Peter hadn’t even got home before his phone started ringing with enquiries and when one agent made an appointment to come to look at the horse and learn the asking price, he instantly irritated the trainer.

“All my life I’ve made a point of keeping good time for my appointments. This guy showed up five minutes late and that is just disrespect because of who I am. Imagine if he’d kept Sir Mark Prescott or John Gosden waiting. He wouldn’t! The perception is still there though that the old Greek-Cypriot guy can wait. Quite a few of the agents have that upper-crust background too.”

Charalambous says he still sees examples that the old discriminations are alive and well in racing “Where I’m concerned. I know it was during Covid but when Apollo One won at Salisbury last autumn we didn’t even get sent a photo. Trudie said more than a week later I must phone them to ask whether there was a trophy for the race.

“They must have hunted around for what was in the cupboard and I’ll be surprised if what we finally received was the trophy that was intended for the race. Again, think that if Charlie Hills’ horse, the even-money favourite had won, how quickly they would have made sure to send a suitable commemorative prize.

“For all the thrill of winning at Lingfield, you couldn’t help feel frustrated that there was absolutely nowhere to get something to eat or drink. I know owners weren’t allowed on track at the time, but when they could before that latest closure, very few tracks made any effort.

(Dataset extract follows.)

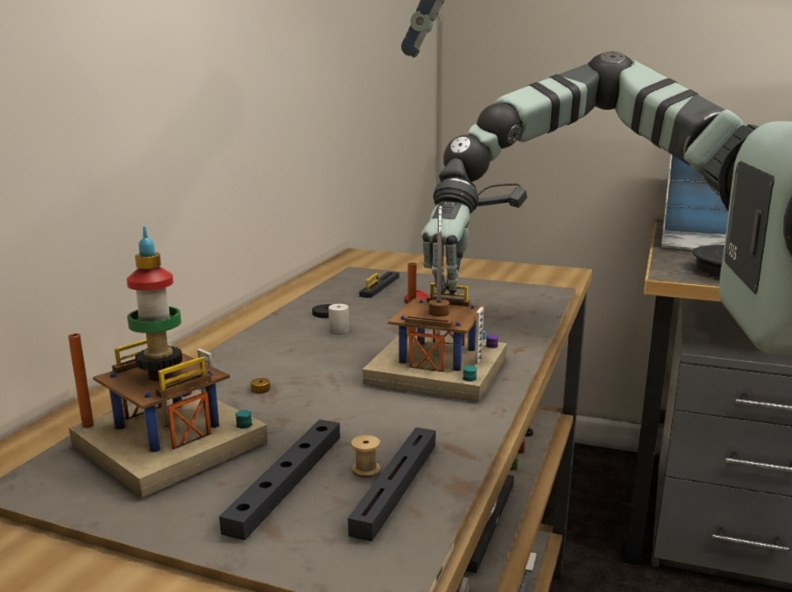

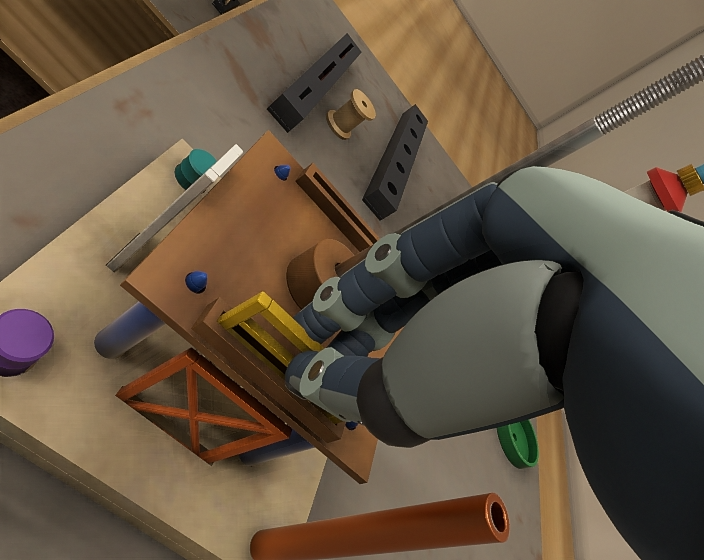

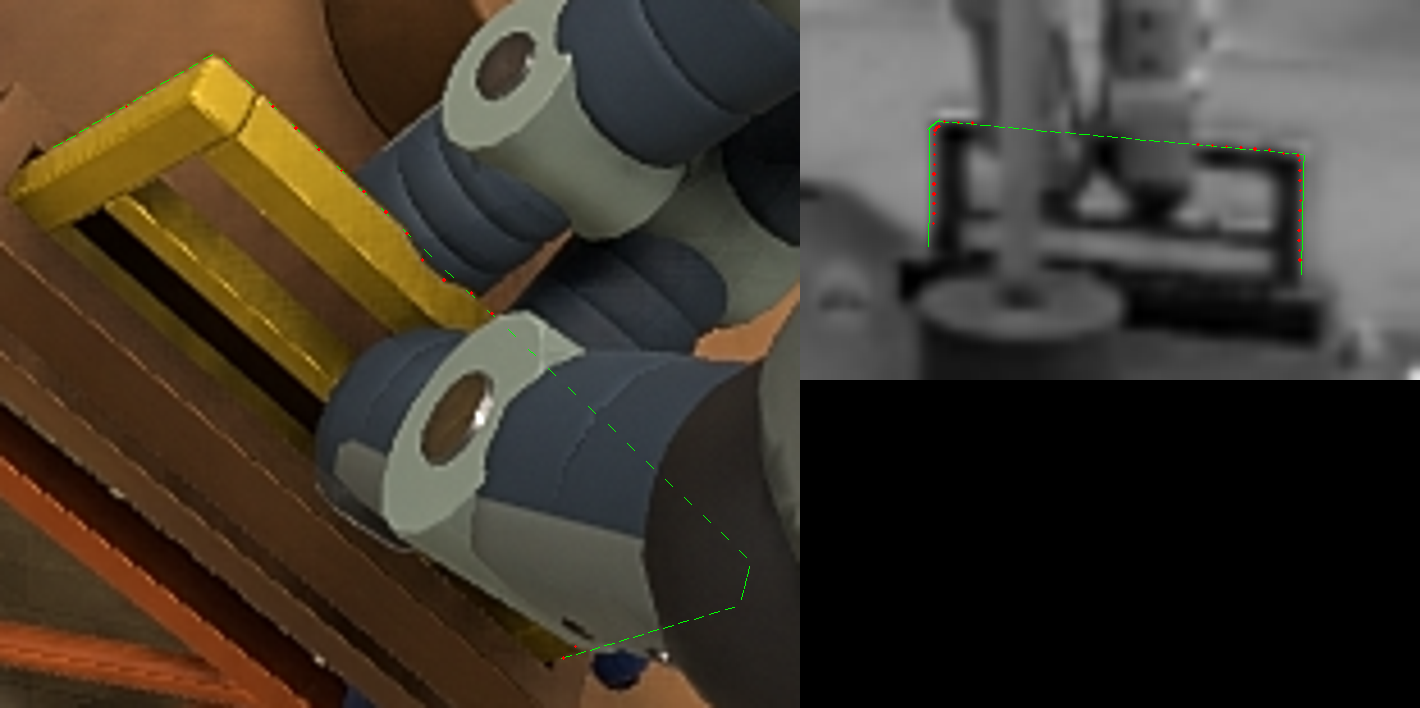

“I’m an owner and trainer and I think it’s time that from Weatherbys down, through the racing journalists and television channels to the bookmakers that live off the sport, people realise that it’s only the owners that truly keep the show on the road and acknowledge the fact.

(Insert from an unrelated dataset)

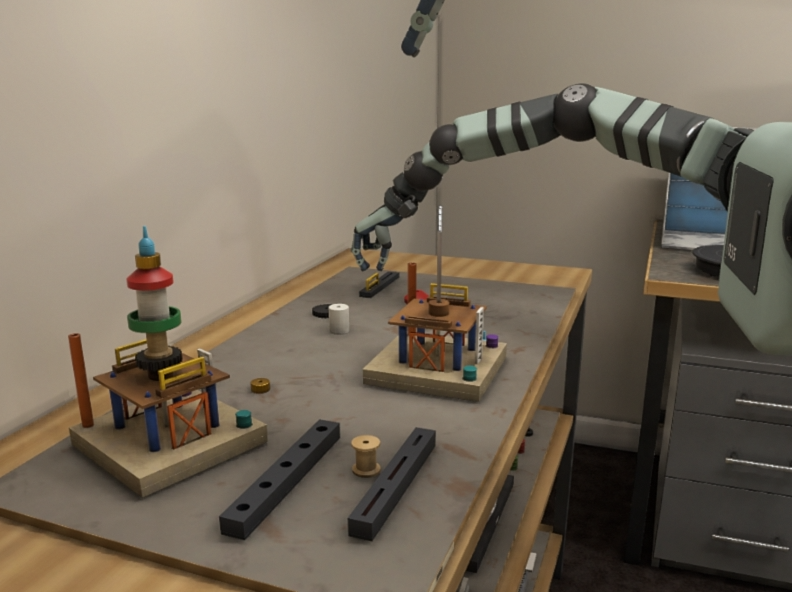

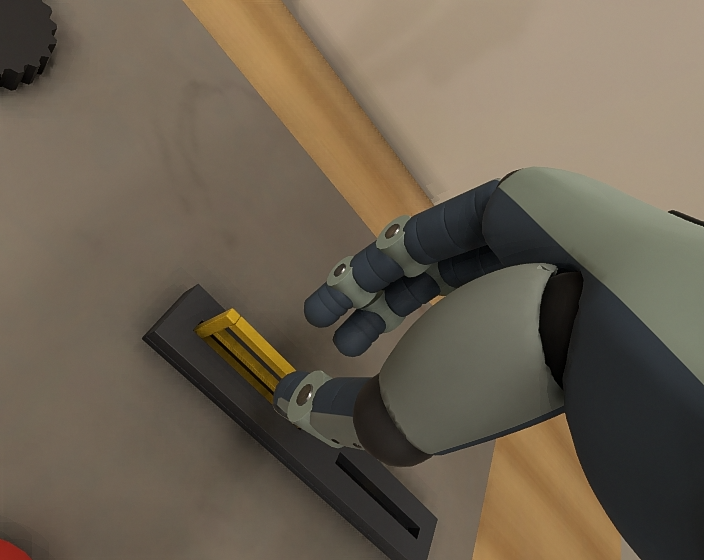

“Yet the television pundits can feel free without fear or favour to criticise horses that may have cost many thousands at the sales or as in our case 25k a year to keep in training having bred them.

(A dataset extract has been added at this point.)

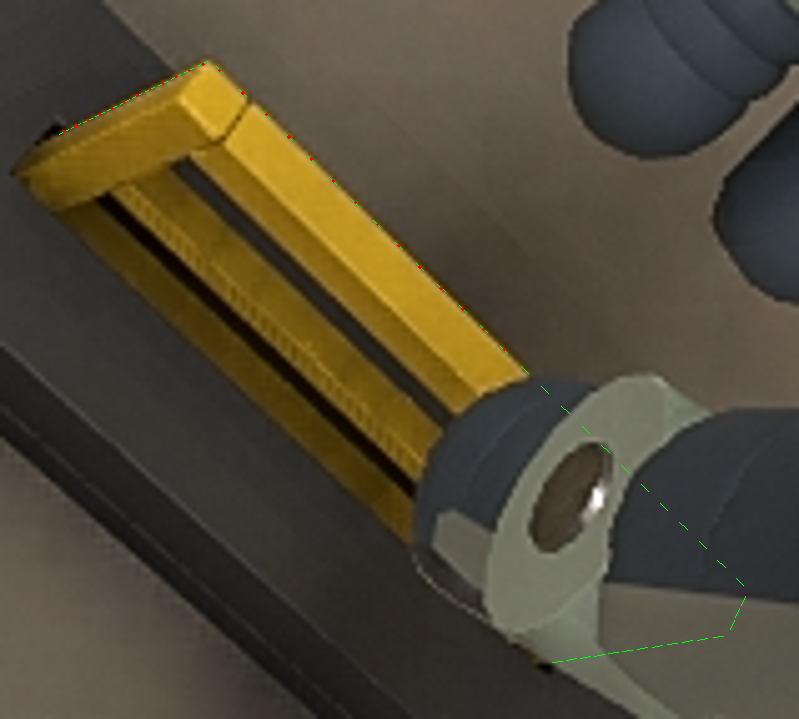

Apollo One didn’t have much luck in his next race, the six-furlong race on All-Weather Championship day, having trouble in getting a run and finishing third, but back up to seven furlongs the trainer has no doubt that he’ll return to winning form.

And another horse that has already started to appreciate Peter’s training skills this year is his French acquisition Classical Wave, a Juddmonte cast-off. “We had a right touch with him first time at Wolverhampton – at much bigger than the 5-1 SP! – and another at Lingfield soon after.”

Classical Wave was only denied in the last strides in the hat-trick attempt back there on Saturday but he too looks like having a very rewarding year.

“Who’d be an owner?” asks Peter, “ It’s madness really. But then an Apollo One comes along and suddenly it’s all been worthwhile”. Happy man, Mr Charalambous – finally! -IRC.